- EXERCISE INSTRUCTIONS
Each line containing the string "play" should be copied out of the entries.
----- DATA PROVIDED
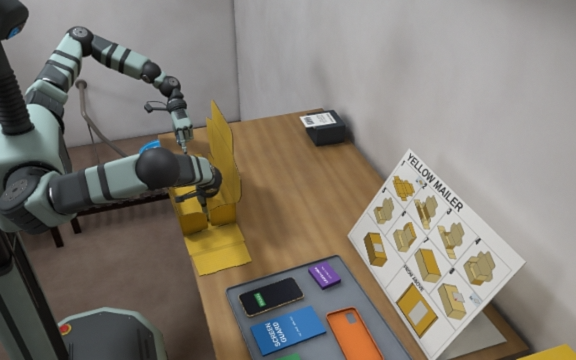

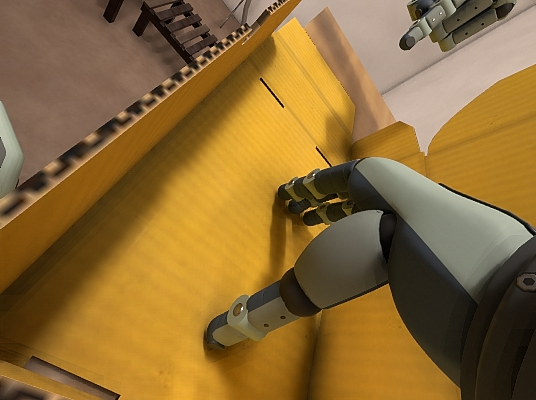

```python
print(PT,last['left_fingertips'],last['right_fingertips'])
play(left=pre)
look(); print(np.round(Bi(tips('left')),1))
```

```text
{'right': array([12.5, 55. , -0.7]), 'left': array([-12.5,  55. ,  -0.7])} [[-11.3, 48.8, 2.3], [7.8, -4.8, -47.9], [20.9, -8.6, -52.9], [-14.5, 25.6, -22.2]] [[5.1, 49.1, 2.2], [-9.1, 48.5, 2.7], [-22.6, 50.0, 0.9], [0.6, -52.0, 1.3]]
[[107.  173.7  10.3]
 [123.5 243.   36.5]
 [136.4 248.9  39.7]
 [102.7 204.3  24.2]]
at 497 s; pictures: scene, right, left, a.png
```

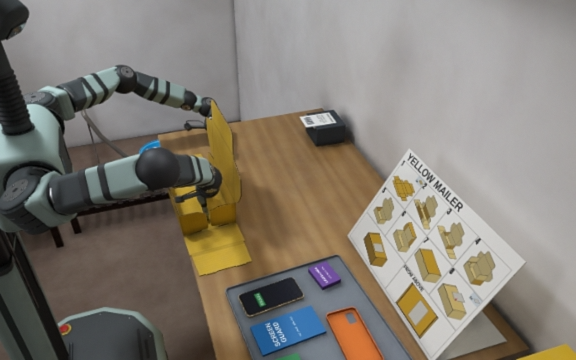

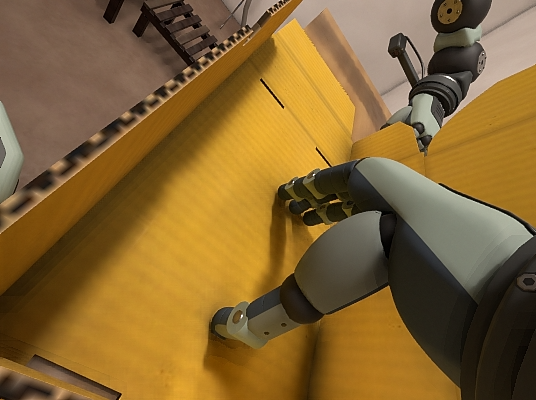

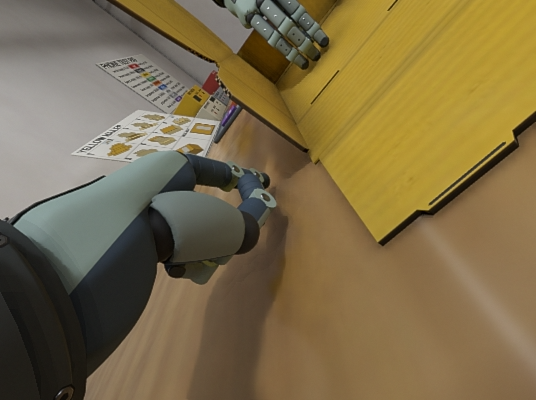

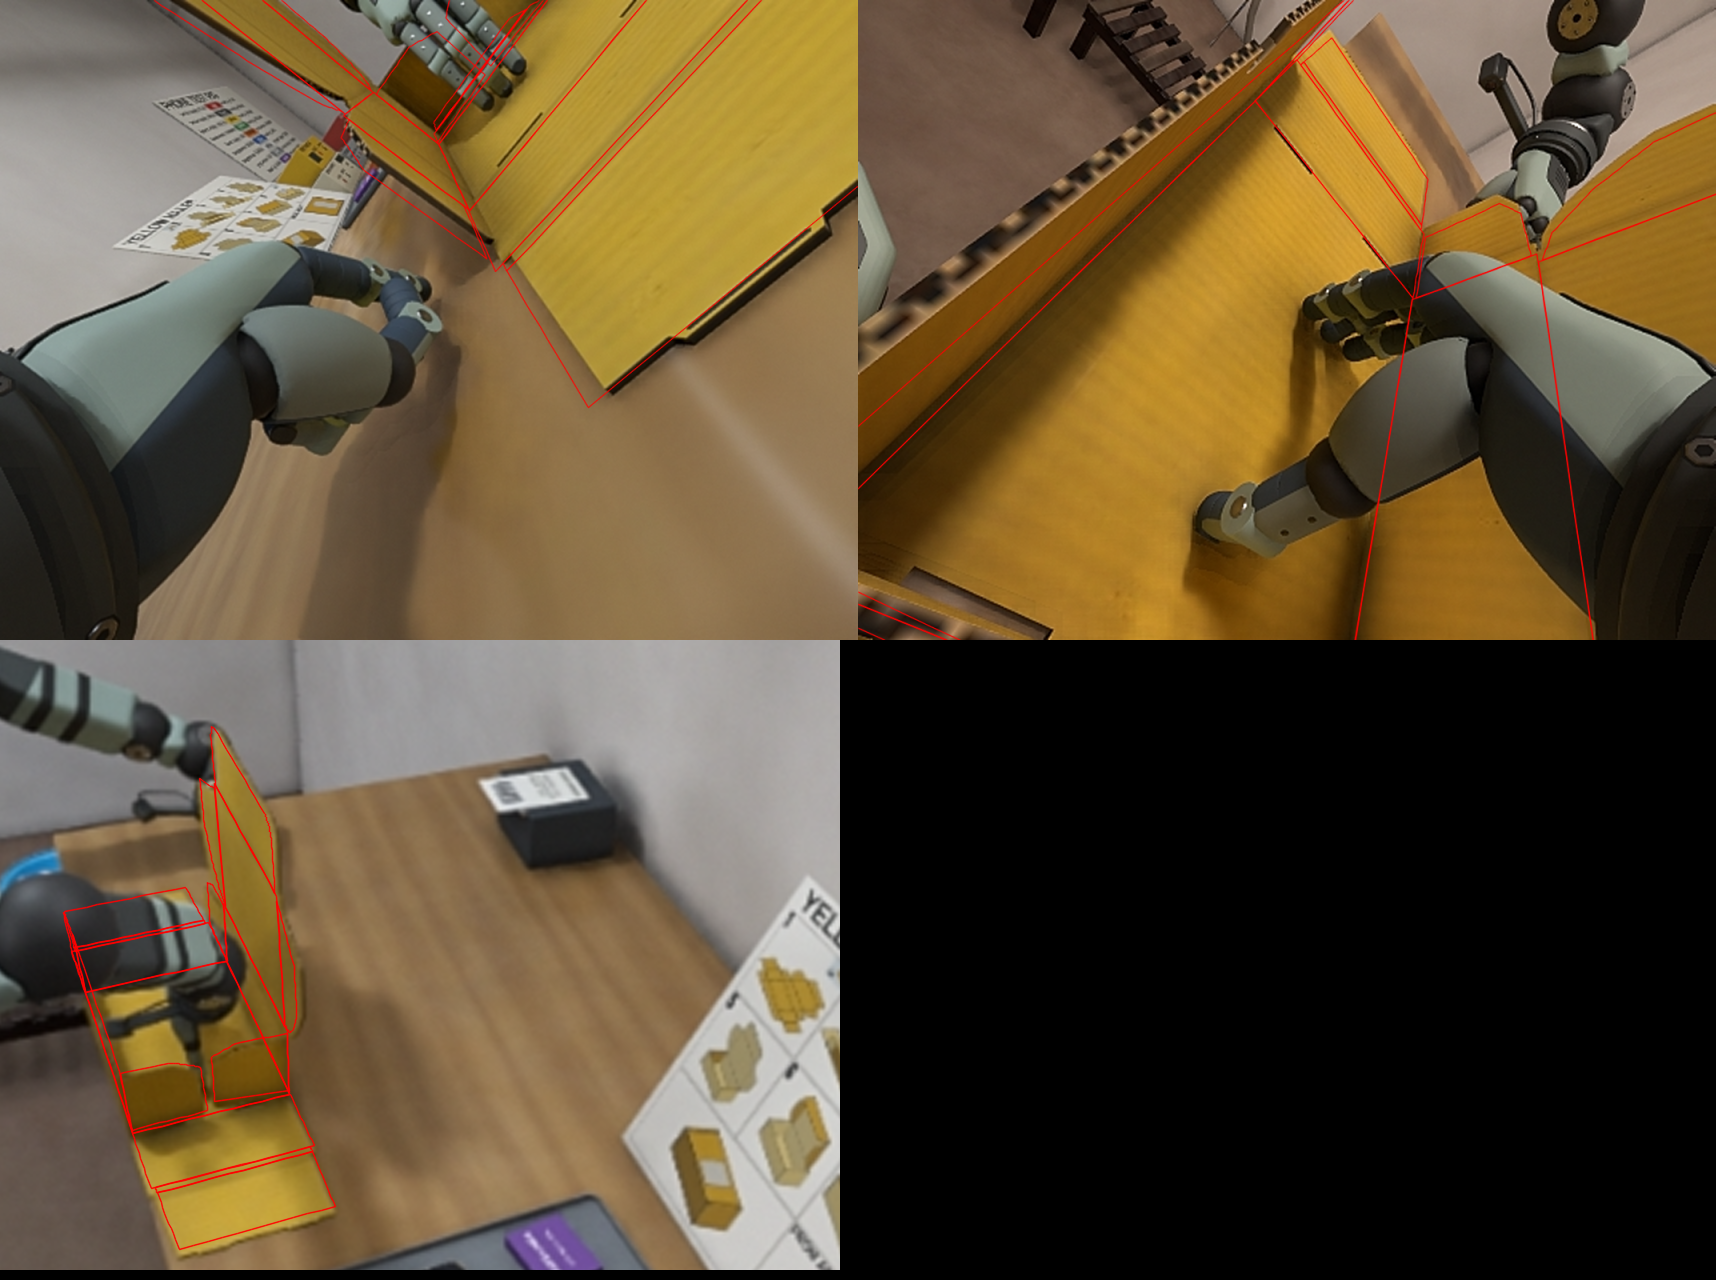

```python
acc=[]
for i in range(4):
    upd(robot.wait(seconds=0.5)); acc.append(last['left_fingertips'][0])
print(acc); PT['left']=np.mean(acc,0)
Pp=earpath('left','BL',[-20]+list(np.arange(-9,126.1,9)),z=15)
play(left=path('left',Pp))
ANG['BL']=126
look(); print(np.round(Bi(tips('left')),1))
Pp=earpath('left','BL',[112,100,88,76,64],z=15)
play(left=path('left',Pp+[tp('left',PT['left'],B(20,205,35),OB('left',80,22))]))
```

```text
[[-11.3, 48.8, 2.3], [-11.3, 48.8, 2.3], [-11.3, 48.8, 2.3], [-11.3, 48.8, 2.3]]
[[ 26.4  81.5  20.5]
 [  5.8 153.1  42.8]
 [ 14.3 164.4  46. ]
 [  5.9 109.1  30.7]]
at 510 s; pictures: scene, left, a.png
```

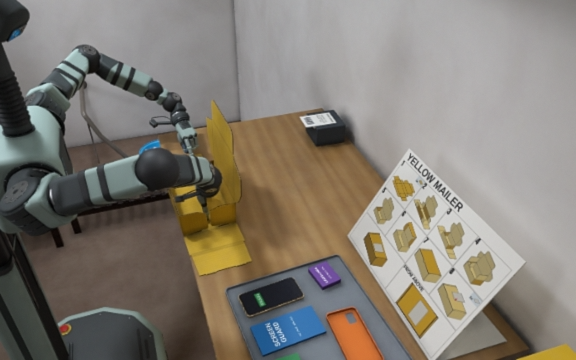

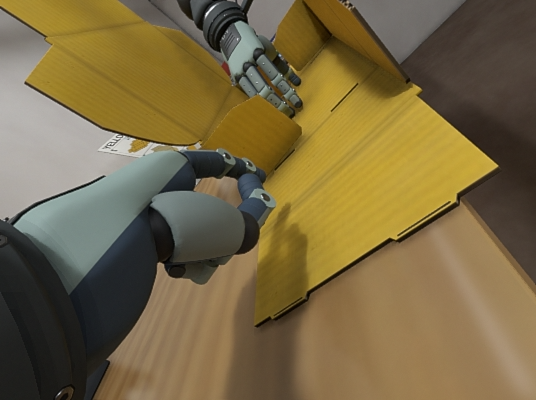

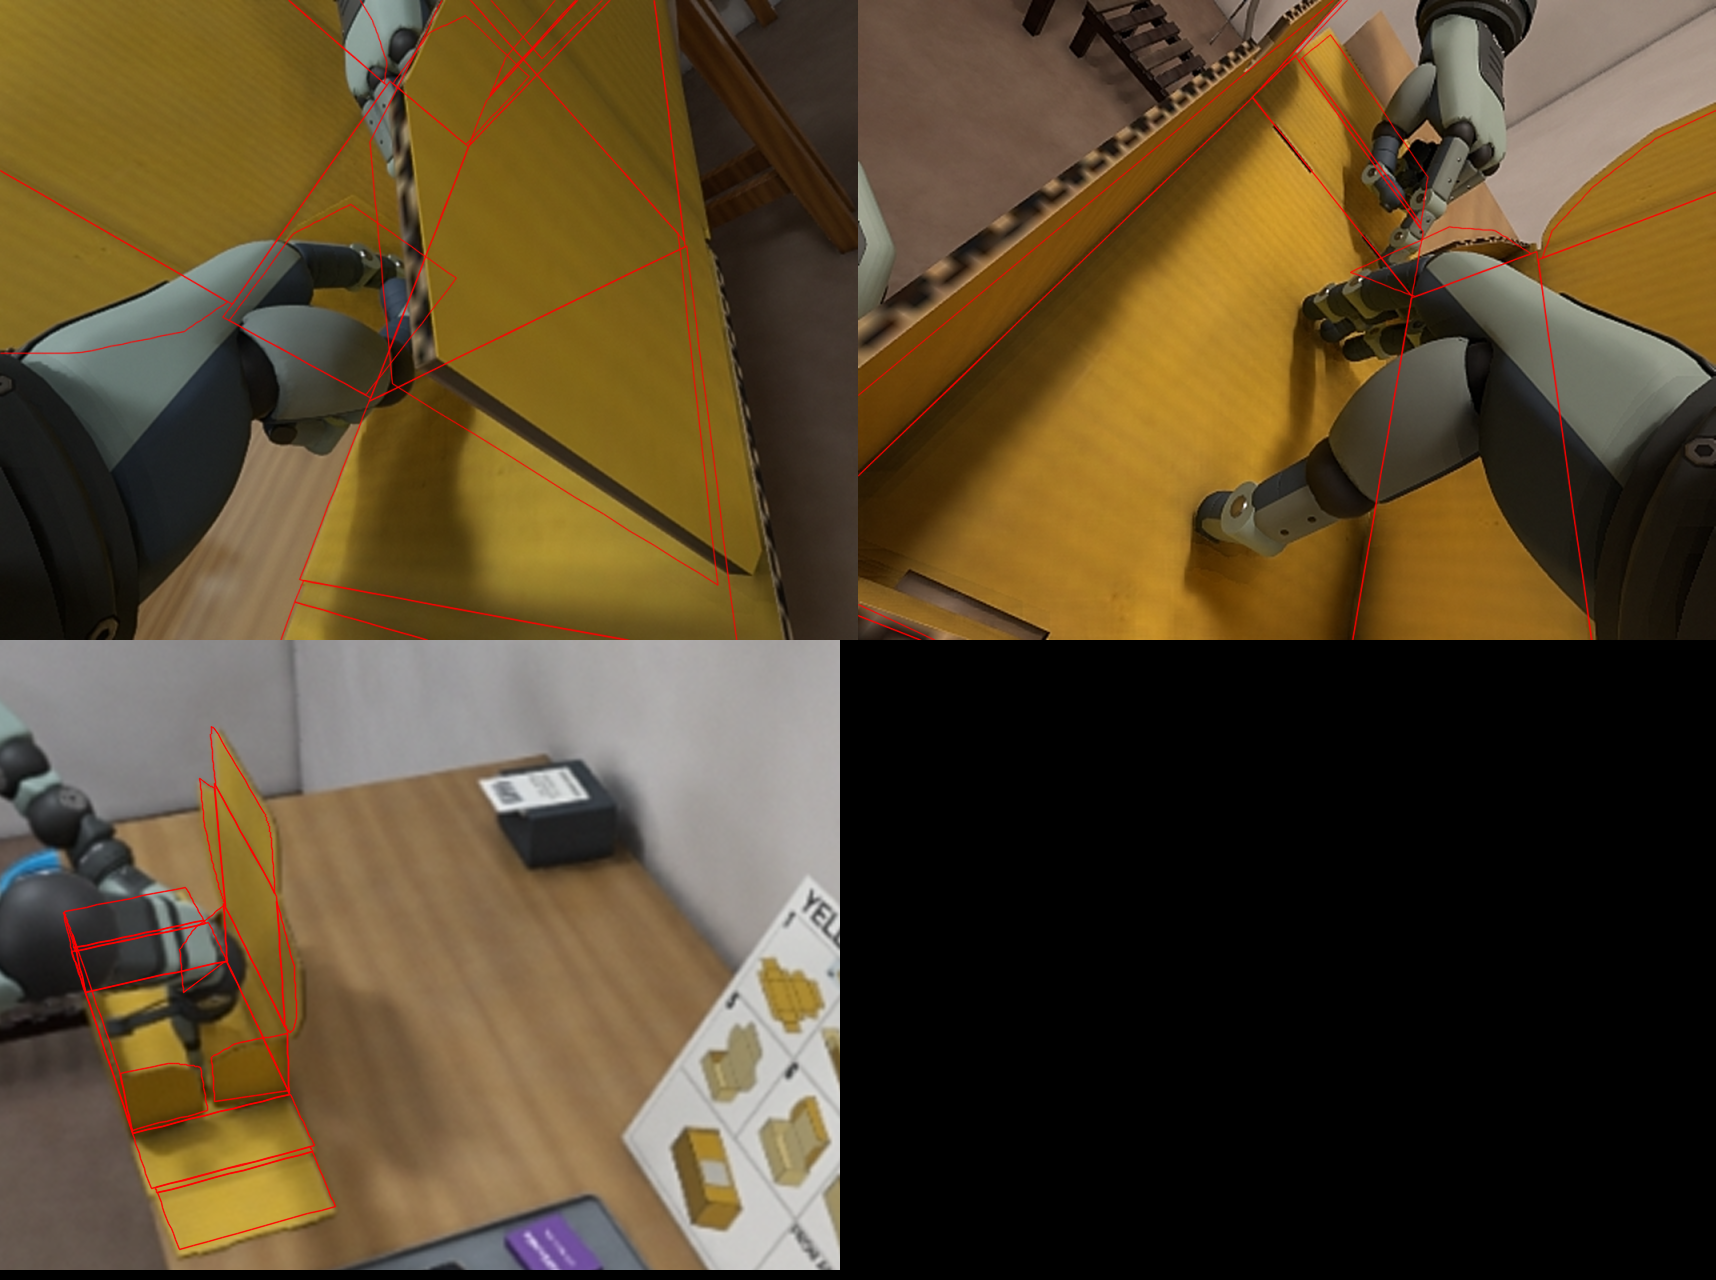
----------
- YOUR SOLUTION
play(left=pre)
play(left=path('left',Pp))
play(left=path('left',Pp+[tp('left',PT['left'],B(20,205,35),OB('left',80,22))]))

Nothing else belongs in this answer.